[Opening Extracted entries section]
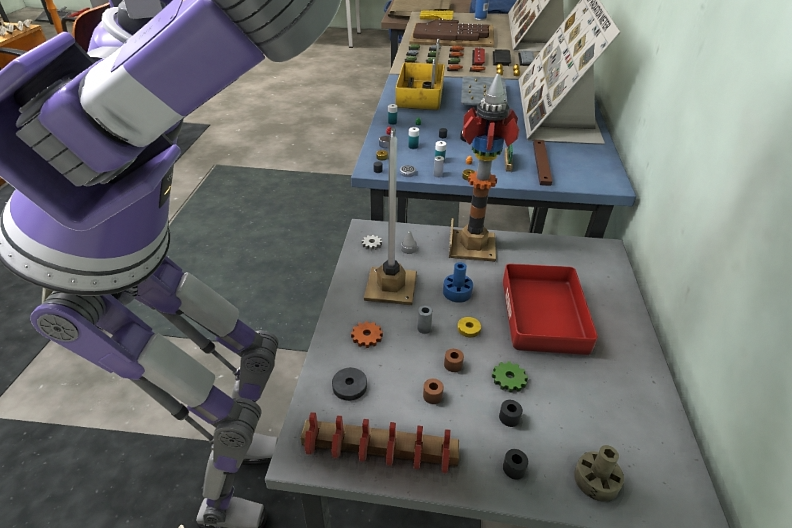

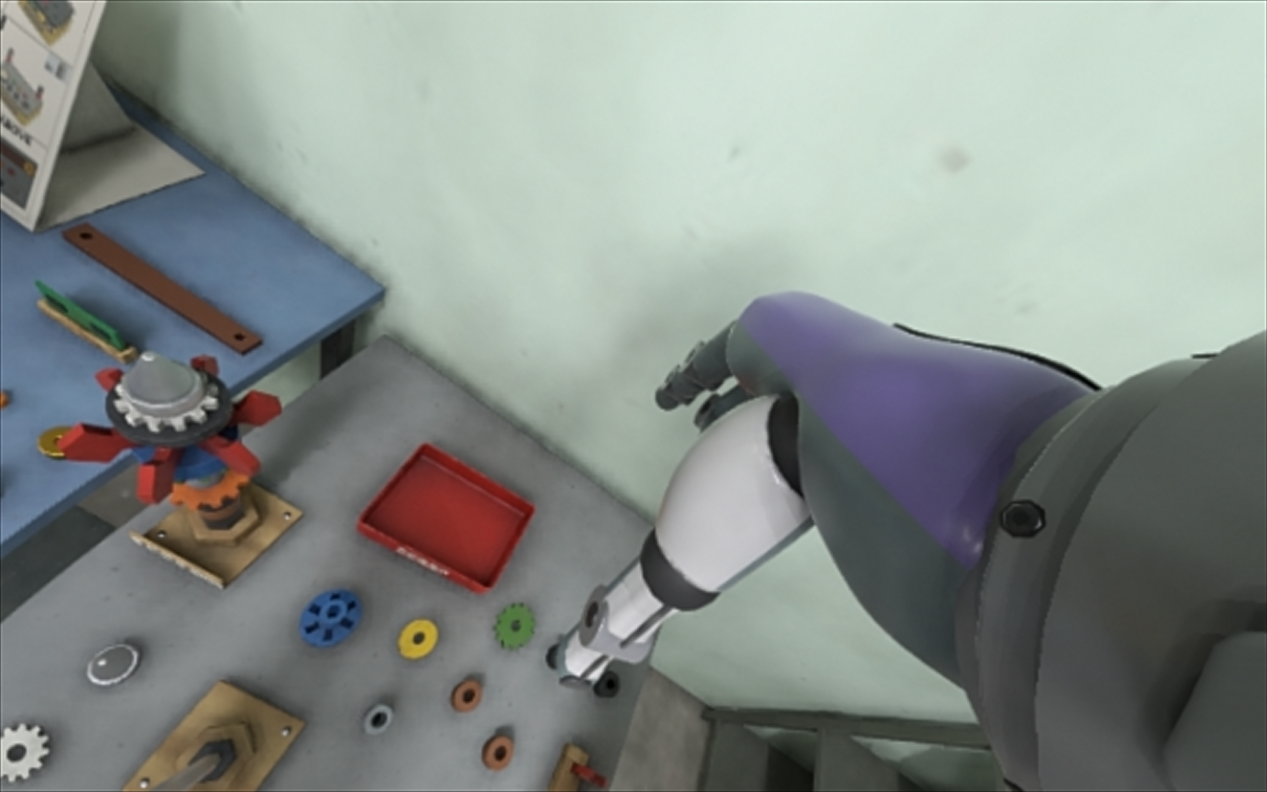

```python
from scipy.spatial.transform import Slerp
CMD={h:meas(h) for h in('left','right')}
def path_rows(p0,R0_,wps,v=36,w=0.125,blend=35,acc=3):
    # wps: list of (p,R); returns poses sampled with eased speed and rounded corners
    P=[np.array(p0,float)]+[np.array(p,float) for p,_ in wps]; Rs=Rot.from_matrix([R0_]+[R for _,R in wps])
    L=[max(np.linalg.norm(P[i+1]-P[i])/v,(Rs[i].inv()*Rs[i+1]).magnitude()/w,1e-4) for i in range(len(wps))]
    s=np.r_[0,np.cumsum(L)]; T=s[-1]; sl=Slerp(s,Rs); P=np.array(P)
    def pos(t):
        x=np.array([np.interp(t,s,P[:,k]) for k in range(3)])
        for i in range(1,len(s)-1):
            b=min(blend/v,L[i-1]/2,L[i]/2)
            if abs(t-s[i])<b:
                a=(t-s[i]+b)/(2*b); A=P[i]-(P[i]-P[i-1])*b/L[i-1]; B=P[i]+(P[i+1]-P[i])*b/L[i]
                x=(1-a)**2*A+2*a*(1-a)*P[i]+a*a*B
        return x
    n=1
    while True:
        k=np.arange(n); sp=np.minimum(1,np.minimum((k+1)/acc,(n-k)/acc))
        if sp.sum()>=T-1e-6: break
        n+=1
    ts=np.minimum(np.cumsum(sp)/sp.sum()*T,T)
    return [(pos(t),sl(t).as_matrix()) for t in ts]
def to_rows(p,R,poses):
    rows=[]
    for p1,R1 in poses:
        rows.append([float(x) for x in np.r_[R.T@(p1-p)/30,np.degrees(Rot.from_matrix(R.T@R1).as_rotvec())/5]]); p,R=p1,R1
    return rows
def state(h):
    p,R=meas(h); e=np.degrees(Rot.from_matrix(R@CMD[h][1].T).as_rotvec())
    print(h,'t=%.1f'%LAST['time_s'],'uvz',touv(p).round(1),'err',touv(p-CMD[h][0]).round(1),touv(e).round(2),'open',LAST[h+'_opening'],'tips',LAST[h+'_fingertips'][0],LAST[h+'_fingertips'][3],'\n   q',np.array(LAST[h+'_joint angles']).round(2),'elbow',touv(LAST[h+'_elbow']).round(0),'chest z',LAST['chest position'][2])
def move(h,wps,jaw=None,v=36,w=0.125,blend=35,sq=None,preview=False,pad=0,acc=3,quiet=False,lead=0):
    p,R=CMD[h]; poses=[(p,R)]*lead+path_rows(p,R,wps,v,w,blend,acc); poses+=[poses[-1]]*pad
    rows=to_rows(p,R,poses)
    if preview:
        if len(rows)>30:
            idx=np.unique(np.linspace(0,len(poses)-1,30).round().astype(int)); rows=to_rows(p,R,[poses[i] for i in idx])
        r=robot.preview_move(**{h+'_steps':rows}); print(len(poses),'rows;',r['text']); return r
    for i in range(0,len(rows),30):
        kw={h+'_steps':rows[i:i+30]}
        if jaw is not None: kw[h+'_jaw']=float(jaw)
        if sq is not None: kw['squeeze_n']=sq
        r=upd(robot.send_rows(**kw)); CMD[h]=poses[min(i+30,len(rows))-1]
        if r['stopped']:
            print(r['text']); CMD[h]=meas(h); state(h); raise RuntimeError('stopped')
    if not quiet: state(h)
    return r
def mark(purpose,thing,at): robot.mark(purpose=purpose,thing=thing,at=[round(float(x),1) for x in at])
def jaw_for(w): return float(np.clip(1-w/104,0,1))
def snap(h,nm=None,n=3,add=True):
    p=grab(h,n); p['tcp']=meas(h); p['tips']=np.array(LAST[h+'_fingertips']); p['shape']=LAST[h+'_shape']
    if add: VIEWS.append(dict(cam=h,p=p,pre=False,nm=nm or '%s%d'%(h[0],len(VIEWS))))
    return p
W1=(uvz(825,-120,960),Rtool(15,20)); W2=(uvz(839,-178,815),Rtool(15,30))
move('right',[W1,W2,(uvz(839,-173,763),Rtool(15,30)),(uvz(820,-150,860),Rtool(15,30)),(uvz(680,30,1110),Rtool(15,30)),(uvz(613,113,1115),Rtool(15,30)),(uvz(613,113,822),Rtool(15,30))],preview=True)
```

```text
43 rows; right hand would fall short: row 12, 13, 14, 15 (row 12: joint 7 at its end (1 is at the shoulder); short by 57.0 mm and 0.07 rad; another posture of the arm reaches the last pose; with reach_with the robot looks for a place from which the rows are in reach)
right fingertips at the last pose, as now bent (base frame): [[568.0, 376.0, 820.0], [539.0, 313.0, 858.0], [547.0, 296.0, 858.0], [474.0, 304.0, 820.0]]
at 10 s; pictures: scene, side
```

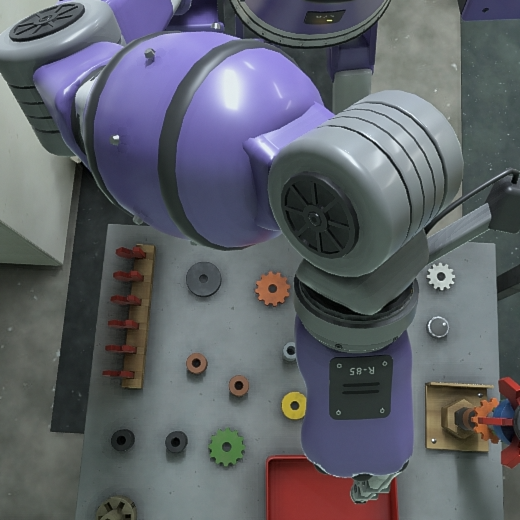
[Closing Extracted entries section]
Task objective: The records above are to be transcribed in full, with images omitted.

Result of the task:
```python
from scipy.spatial.transform import Slerp
CMD={h:meas(h) for h in('left','right')}
def path_rows(p0,R0_,wps,v=36,w=0.125,blend=35,acc=3):
    # wps: list of (p,R); returns poses sampled with eased speed and rounded corners
    P=[np.array(p0,float)]+[np.array(p,float) for p,_ in wps]; Rs=Rot.from_matrix([R0_]+[R for _,R in wps])
    L=[max(np.linalg.norm(P[i+1]-P[i])/v,(Rs[i].inv()*Rs[i+1]).magnitude()/w,1e-4) for i in range(len(wps))]
    s=np.r_[0,np.cumsum(L)]; T=s[-1]; sl=Slerp(s,Rs); P=np.array(P)
    def pos(t):
        x=np.array([np.interp(t,s,P[:,k]) for k in range(3)])
        for i in range(1,len(s)-1):
            b=min(blend/v,L[i-1]/2,L[i]/2)
            if abs(t-s[i])<b:
                a=(t-s[i]+b)/(2*b); A=P[i]-(P[i]-P[i-1])*b/L[i-1]; B=P[i]+(P[i+1]-P[i])*b/L[i]
                x=(1-a)**2*A+2*a*(1-a)*P[i]+a*a*B
        return x
    n=1
    while True:
        k=np.arange(n); sp=np.minimum(1,np.minimum((k+1)/acc,(n-k)/acc))
        if sp.sum()>=T-1e-6: break
        n+=1
    ts=np.minimum(np.cumsum(sp)/sp.sum()*T,T)
    return [(pos(t),sl(t).as_matrix()) for t in ts]
def to_rows(p,R,poses):
    rows=[]
    for p1,R1 in poses:
        rows.append([float(x) for x in np.r_[R.T@(p1-p)/30,np.degrees(Rot.from_matrix(R.T@R1).as_rotvec())/5]]); p,R=p1,R1
    return rows
def state(h):
    p,R=meas(h); e=np.degrees(Rot.from_matrix(R@CMD[h][1].T).as_rotvec())
    print(h,'t=%.1f'%LAST['time_s'],'uvz',touv(p).round(1),'err',touv(p-CMD[h][0]).round(1),touv(e).round(2),'open',LAST[h+'_opening'],'tips',LAST[h+'_fingertips'][0],LAST[h+'_fingertips'][3],'\n   q',np.array(LAST[h+'_joint angles']).round(2),'elbow',touv(LAST[h+'_elbow']).round(0),'chest z',LAST['chest position'][2])
def move(h,wps,jaw=None,v=36,w=0.125,blend=35,sq=None,preview=False,pad=0,acc=3,quiet=False,lead=0):
    p,R=CMD[h]; poses=[(p,R)]*lead+path_rows(p,R,wps,v,w,blend,acc); poses+=[poses[-1]]*pad
    rows=to_rows(p,R,poses)
    if preview:
        if len(rows)>30:
            idx=np.unique(np.linspace(0,len(poses)-1,30).round().astype(int)); rows=to_rows(p,R,[poses[i] for i in idx])
        r=robot.preview_move(**{h+'_steps':rows}); print(len(poses),'rows;',r['text']); return r
    for i in range(0,len(rows),30):
        kw={h+'_steps':rows[i:i+30]}
        if jaw is not None: kw[h+'_jaw']=float(jaw)
        if sq is not None: kw['squeeze_n']=sq
        r=upd(robot.send_rows(**kw)); CMD[h]=poses[min(i+30,len(rows))-1]
        if r['stopped']:
            print(r['text']); CMD[h]=meas(h); state(h); raise RuntimeError('stopped')
    if not quiet: state(h)
    return r
def mark(purpose,thing,at): robot.mark(purpose=purpose,thing=thing,at=[round(float(x),1) for x in at])
def jaw_for(w): return float(np.clip(1-w/104,0,1))
def snap(h,nm=None,n=3,add=True):
    p=grab(h,n); p['tcp']=meas(h); p['tips']=np.array(LAST[h+'_fingertips']); p['shape']=LAST[h+'_shape']
    if add: VIEWS.append(dict(cam=h,p=p,pre=False,nm=nm or '%s%d'%(h[0],len(VIEWS))))
    return p
W1=(uvz(825,-120,960),Rtool(15,20)); W2=(uvz(839,-178,815),Rtool(15,30))
move('right',[W1,W2,(uvz(839,-173,763),Rtool(15,30)),(uvz(820,-150,860),Rtool(15,30)),(uvz(680,30,1110),Rtool(15,30)),(uvz(613,113,1115),Rtool(15,30)),(uvz(613,113,822),Rtool(15,30))],preview=True)
```

```text
43 rows; right hand would fall short: row 12, 13, 14, 15 (row 12: joint 7 at its end (1 is at the shoulder); short by 57.0 mm and 0.07 rad; another posture of the arm reaches the last pose; with reach_with the robot looks for a place from which the rows are in reach)
right fingertips at the last pose, as now bent (base frame): [[568.0, 376.0, 820.0], [539.0, 313.0, 858.0], [547.0, 296.0, 858.0], [474.0, 304.0, 820.0]]
at 10 s; pictures: scene, side
```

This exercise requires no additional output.